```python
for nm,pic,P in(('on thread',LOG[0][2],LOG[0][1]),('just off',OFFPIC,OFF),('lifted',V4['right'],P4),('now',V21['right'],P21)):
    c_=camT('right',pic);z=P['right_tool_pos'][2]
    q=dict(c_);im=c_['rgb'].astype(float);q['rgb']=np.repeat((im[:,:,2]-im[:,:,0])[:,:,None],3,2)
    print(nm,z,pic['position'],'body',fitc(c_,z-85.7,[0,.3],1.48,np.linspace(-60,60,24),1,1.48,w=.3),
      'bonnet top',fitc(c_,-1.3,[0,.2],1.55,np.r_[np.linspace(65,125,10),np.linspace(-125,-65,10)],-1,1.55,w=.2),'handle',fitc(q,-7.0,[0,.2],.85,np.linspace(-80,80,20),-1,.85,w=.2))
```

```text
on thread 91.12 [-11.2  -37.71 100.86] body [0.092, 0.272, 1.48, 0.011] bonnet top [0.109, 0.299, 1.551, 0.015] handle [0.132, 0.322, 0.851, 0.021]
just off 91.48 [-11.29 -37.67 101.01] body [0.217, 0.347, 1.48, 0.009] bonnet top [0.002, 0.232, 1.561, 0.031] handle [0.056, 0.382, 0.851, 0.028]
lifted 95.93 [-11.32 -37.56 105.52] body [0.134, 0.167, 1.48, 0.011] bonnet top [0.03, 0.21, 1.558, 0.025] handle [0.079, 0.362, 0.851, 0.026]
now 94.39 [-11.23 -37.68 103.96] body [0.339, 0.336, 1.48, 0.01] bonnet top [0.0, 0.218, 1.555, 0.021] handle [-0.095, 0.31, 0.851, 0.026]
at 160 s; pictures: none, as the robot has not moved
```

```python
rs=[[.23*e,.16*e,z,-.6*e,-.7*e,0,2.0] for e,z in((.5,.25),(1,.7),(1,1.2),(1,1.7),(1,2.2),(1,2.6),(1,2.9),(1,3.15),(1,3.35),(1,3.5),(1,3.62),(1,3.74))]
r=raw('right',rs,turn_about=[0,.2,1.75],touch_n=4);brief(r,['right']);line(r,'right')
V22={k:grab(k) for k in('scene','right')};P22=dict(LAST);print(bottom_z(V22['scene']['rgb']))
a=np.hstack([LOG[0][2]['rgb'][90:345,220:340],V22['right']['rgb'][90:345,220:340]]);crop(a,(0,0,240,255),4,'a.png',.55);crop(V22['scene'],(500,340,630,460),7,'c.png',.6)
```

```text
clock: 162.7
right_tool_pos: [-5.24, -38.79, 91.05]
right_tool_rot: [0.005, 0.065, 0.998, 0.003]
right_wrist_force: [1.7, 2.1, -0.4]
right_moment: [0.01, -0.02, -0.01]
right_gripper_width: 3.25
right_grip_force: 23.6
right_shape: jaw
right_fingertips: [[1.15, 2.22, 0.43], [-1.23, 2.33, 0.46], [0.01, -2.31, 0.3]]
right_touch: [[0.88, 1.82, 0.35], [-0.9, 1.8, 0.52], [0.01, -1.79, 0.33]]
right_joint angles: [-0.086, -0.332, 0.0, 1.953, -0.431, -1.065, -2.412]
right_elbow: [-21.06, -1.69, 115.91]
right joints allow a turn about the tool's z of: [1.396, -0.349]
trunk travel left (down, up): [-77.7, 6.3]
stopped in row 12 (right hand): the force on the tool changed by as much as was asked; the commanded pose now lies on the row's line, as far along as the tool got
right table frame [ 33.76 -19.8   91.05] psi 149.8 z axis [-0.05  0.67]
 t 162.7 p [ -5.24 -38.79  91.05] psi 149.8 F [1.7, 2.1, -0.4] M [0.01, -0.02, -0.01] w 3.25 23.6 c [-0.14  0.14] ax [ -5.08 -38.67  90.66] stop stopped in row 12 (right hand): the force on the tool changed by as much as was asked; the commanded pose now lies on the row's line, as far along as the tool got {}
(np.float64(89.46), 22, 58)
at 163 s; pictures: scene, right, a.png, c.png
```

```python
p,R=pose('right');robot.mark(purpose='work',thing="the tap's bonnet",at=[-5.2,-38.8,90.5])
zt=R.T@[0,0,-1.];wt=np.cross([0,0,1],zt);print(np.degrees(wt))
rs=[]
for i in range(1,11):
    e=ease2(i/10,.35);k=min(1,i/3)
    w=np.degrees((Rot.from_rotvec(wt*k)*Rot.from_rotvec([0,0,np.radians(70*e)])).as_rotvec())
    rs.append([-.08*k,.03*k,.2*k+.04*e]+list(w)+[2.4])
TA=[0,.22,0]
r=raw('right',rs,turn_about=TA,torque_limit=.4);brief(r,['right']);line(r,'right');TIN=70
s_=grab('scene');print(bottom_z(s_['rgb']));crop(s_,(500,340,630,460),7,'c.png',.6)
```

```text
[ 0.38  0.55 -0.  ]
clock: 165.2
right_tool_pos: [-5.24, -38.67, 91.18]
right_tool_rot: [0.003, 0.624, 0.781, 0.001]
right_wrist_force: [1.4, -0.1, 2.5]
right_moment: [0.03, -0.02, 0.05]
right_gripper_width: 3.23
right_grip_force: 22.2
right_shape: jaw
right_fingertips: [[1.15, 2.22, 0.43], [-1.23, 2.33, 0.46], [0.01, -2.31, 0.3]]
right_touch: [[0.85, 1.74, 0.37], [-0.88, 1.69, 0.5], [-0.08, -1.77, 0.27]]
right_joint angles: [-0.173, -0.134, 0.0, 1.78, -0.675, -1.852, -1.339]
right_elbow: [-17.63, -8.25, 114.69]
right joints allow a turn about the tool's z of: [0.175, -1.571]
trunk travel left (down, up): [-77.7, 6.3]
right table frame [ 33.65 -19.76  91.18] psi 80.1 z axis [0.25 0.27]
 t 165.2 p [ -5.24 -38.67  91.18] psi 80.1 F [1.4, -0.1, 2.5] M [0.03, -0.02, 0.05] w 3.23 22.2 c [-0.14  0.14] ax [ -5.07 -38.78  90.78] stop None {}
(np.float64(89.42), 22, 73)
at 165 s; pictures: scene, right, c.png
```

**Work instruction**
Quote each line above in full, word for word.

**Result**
```python
for nm,pic,P in(('on thread',LOG[0][2],LOG[0][1]),('just off',OFFPIC,OFF),('lifted',V4['right'],P4),('now',V21['right'],P21)):
    c_=camT('right',pic);z=P['right_tool_pos'][2]
    q=dict(c_);im=c_['rgb'].astype(float);q['rgb']=np.repeat((im[:,:,2]-im[:,:,0])[:,:,None],3,2)
    print(nm,z,pic['position'],'body',fitc(c_,z-85.7,[0,.3],1.48,np.linspace(-60,60,24),1,1.48,w=.3),
      'bonnet top',fitc(c_,-1.3,[0,.2],1.55,np.r_[np.linspace(65,125,10),np.linspace(-125,-65,10)],-1,1.55,w=.2),'handle',fitc(q,-7.0,[0,.2],.85,np.linspace(-80,80,20),-1,.85,w=.2))
```

```text
on thread 91.12 [-11.2  -37.71 100.86] body [0.092, 0.272, 1.48, 0.011] bonnet top [0.109, 0.299, 1.551, 0.015] handle [0.132, 0.322, 0.851, 0.021]
just off 91.48 [-11.29 -37.67 101.01] body [0.217, 0.347, 1.48, 0.009] bonnet top [0.002, 0.232, 1.561, 0.031] handle [0.056, 0.382, 0.851, 0.028]
lifted 95.93 [-11.32 -37.56 105.52] body [0.134, 0.167, 1.48, 0.011] bonnet top [0.03, 0.21, 1.558, 0.025] handle [0.079, 0.362, 0.851, 0.026]
now 94.39 [-11.23 -37.68 103.96] body [0.339, 0.336, 1.48, 0.01] bonnet top [0.0, 0.218, 1.555, 0.021] handle [-0.095, 0.31, 0.851, 0.026]
at 160 s; pictures: none, as the robot has not moved
```

```python
rs=[[.23*e,.16*e,z,-.6*e,-.7*e,0,2.0] for e,z in((.5,.25),(1,.7),(1,1.2),(1,1.7),(1,2.2),(1,2.6),(1,2.9),(1,3.15),(1,3.35),(1,3.5),(1,3.62),(1,3.74))]
r=raw('right',rs,turn_about=[0,.2,1.75],touch_n=4);brief(r,['right']);line(r,'right')
V22={k:grab(k) for k in('scene','right')};P22=dict(LAST);print(bottom_z(V22['scene']['rgb']))
a=np.hstack([LOG[0][2]['rgb'][90:345,220:340],V22['right']['rgb'][90:345,220:340]]);crop(a,(0,0,240,255),4,'a.png',.55);crop(V22['scene'],(500,340,630,460),7,'c.png',.6)
```

```text
clock: 162.7
right_tool_pos: [-5.24, -38.79, 91.05]
right_tool_rot: [0.005, 0.065, 0.998, 0.003]
right_wrist_force: [1.7, 2.1, -0.4]
right_moment: [0.01, -0.02, -0.01]
right_gripper_width: 3.25
right_grip_force: 23.6
right_shape: jaw
right_fingertips: [[1.15, 2.22, 0.43], [-1.23, 2.33, 0.46], [0.01, -2.31, 0.3]]
right_touch: [[0.88, 1.82, 0.35], [-0.9, 1.8, 0.52], [0.01, -1.79, 0.33]]
right_joint angles: [-0.086, -0.332, 0.0, 1.953, -0.431, -1.065, -2.412]
right_elbow: [-21.06, -1.69, 115.91]
right joints allow a turn about the tool's z of: [1.396, -0.349]
trunk travel left (down, up): [-77.7, 6.3]
stopped in row 12 (right hand): the force on the tool changed by as much as was asked; the commanded pose now lies on the row's line, as far along as the tool got
right table frame [ 33.76 -19.8   91.05] psi 149.8 z axis [-0.05  0.67]
 t 162.7 p [ -5.24 -38.79  91.05] psi 149.8 F [1.7, 2.1, -0.4] M [0.01, -0.02, -0.01] w 3.25 23.6 c [-0.14  0.14] ax [ -5.08 -38.67  90.66] stop stopped in row 12 (right hand): the force on the tool changed by as much as was asked; the commanded pose now lies on the row's line, as far along as the tool got {}
(np.float64(89.46), 22, 58)
at 163 s; pictures: scene, right, a.png, c.png
```

```python
p,R=pose('right');robot.mark(purpose='work',thing="the tap's bonnet",at=[-5.2,-38.8,90.5])
zt=R.T@[0,0,-1.];wt=np.cross([0,0,1],zt);print(np.degrees(wt))
rs=[]
for i in range(1,11):
    e=ease2(i/10,.35);k=min(1,i/3)
    w=np.degrees((Rot.from_rotvec(wt*k)*Rot.from_rotvec([0,0,np.radians(70*e)])).as_rotvec())
    rs.append([-.08*k,.03*k,.2*k+.04*e]+list(w)+[2.4])
TA=[0,.22,0]
r=raw('right',rs,turn_about=TA,torque_limit=.4);brief(r,['right']);line(r,'right');TIN=70
s_=grab('scene');print(bottom_z(s_['rgb']));crop(s_,(500,340,630,460),7,'c.png',.6)
```

```text
[ 0.38  0.55 -0.  ]
clock: 165.2
right_tool_pos: [-5.24, -38.67, 91.18]
right_tool_rot: [0.003, 0.624, 0.781, 0.001]
right_wrist_force: [1.4, -0.1, 2.5]
right_moment: [0.03, -0.02, 0.05]
right_gripper_width: 3.23
right_grip_force: 22.2
right_shape: jaw
right_fingertips: [[1.15, 2.22, 0.43], [-1.23, 2.33, 0.46], [0.01, -2.31, 0.3]]
right_touch: [[0.85, 1.74, 0.37], [-0.88, 1.69, 0.5], [-0.08, -1.77, 0.27]]
right_joint angles: [-0.173, -0.134, 0.0, 1.78, -0.675, -1.852, -1.339]
right_elbow: [-17.63, -8.25, 114.69]
right joints allow a turn about the tool's z of: [0.175, -1.571]
trunk travel left (down, up): [-77.7, 6.3]
right table frame [ 33.65 -19.76  91.18] psi 80.1 z axis [0.25 0.27]
 t 165.2 p [ -5.24 -38.67  91.18] psi 80.1 F [1.4, -0.1, 2.5] M [0.03, -0.02, 0.05] w 3.23 22.2 c [-0.14  0.14] ax [ -5.07 -38.78  90.78] stop None {}
(np.float64(89.42), 22, 73)
at 165 s; pictures: scene, right, c.png
```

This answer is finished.